While I am in Poznan I will be staying at the Novotel Poznan Centrum, which is, fortunately, located near the old town. It is called a four-star hotel, and appears to be quite modern, but I am not so convinced. That is part of the adventure and, most certainly, not my main reason for this trip.
I will be staying at the Hotel Puro, a modern four-star(ish) hotel conveniently located next to the Manufaktura; Lodz’s largest shopping and entertainment complex created out of an abandoned textile mill (which was the main industry in Lodz). I hope to have time to find a culinary adventure there.

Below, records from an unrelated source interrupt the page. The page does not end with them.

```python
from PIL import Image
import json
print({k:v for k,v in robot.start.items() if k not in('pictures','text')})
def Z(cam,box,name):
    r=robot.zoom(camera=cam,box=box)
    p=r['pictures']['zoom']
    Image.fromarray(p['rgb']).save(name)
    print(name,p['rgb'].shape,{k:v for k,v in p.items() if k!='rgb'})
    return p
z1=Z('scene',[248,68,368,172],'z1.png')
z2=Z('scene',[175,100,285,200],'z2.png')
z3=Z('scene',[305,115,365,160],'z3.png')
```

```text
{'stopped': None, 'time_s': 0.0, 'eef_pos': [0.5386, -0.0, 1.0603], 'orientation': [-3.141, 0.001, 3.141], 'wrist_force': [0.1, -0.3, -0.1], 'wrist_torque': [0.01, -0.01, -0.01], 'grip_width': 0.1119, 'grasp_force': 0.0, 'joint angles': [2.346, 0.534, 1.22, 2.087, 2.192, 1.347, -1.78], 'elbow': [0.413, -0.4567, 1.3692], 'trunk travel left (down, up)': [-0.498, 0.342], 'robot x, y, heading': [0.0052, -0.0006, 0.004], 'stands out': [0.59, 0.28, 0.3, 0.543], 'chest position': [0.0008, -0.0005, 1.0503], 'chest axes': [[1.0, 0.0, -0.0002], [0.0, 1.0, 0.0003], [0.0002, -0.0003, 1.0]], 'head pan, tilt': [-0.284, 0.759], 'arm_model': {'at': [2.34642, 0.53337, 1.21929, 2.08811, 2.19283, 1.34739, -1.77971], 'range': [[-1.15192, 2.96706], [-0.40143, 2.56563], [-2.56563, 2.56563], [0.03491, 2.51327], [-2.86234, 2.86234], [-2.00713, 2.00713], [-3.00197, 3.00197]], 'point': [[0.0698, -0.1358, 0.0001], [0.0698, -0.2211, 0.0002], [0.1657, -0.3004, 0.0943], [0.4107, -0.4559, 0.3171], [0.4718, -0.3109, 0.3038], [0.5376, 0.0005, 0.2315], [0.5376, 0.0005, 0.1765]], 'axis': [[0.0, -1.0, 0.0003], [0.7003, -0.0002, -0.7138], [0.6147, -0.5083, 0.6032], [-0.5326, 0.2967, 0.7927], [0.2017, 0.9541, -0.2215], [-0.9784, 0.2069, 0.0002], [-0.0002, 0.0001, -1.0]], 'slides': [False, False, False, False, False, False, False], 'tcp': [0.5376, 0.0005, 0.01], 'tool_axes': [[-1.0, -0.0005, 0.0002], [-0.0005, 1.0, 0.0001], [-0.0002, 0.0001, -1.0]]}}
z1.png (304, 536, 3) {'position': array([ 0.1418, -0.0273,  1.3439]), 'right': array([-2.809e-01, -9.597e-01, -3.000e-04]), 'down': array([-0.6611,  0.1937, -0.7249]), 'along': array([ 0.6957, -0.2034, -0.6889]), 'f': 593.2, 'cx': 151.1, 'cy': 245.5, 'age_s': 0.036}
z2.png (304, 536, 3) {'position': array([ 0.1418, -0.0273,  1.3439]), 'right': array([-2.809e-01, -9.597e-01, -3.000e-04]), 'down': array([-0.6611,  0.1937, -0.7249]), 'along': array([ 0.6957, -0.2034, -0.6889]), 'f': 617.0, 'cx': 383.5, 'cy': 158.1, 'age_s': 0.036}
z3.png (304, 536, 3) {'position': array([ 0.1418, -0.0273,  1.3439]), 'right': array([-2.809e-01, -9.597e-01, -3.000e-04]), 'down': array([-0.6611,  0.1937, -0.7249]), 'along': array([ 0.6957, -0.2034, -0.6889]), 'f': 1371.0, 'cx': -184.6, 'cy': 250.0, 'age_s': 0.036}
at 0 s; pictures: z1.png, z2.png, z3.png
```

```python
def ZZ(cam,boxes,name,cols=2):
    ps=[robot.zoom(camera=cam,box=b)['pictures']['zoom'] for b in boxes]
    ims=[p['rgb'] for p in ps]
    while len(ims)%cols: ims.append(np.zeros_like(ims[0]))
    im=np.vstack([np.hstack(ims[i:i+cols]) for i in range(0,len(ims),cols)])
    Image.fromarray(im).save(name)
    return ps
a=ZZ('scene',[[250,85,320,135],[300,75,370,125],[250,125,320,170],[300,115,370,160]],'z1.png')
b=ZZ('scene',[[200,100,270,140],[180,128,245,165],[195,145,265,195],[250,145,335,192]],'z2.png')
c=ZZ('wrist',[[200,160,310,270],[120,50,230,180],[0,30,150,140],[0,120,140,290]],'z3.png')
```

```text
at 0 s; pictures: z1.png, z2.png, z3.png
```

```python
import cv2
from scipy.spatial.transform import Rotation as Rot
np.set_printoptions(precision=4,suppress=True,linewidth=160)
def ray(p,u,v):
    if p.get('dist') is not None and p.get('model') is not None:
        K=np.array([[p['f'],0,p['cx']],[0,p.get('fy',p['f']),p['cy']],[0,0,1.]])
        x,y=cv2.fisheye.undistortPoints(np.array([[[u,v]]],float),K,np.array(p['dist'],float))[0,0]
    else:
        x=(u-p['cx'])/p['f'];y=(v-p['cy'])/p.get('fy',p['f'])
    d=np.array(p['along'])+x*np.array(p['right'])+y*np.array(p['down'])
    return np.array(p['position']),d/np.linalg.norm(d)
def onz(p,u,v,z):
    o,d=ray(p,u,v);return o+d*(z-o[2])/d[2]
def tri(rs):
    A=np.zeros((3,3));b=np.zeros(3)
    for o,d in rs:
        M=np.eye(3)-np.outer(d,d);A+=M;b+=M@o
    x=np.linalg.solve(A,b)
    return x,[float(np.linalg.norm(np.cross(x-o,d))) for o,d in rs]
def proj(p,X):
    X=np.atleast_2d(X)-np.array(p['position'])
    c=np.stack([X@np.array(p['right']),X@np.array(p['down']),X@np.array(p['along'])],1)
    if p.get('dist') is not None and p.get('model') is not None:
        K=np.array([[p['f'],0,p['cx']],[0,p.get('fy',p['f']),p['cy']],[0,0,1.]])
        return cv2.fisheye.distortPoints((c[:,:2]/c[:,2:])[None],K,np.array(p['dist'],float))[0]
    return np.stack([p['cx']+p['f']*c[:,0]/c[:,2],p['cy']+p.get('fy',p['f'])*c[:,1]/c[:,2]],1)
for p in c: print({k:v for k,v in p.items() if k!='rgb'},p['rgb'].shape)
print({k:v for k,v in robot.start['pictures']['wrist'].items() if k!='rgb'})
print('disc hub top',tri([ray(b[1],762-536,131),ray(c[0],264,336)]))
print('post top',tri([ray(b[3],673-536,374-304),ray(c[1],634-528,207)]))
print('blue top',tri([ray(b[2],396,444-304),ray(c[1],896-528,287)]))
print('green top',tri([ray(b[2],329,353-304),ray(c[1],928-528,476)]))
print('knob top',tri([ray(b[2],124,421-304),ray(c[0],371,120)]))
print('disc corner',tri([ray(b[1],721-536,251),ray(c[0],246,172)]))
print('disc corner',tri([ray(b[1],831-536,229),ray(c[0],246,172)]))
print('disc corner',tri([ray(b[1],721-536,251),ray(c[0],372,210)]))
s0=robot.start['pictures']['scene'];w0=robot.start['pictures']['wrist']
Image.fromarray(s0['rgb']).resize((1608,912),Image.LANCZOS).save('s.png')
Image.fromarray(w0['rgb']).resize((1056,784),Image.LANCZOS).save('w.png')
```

After my one night in Lodz, it off to Warsaw for two nights, staying at either the Intercontinental or Double Tree. Hopefully, it is the Intercontinental (bet you never thought I would say I wanted to stay at one!) as the Double Tree is a bit out of town.
Like much of Poland, Warsaw – the former “Paris of the North” – was mostly destroyed during World War II. with much being rebuilt in the stark and utilitarian Soviet-era construction techniques. But the Old City is a UNESCO World Heritage Site and since joining the European Union its economy had been on a steady rise. But…and it is a big BUT…there has been a rise in Ultra-Conservative politics with troubling nationalism being at the fore. I am very interested to see and feel this disquieting movement.
Regardless, a Chopin concert in the Old Town on the first evening should be an nice experience. On my second day I will be given a guided tour of Warsaw’s highlights including the Old Town, Palace of Culture and Science, the Jewish Ghetto, Copernicus Science Center, Lazienki Royal Park, the Museum of Life under Communism and the Museum of Warsaw Uprising. (The treatment of the latter two based upon the recent ultra-conservative movement should be most interesting.)
With an early morning flight my time in Poland will come to an end, but hopefully I will be just that much more enriched from a culinary, cultural and supplier perspective.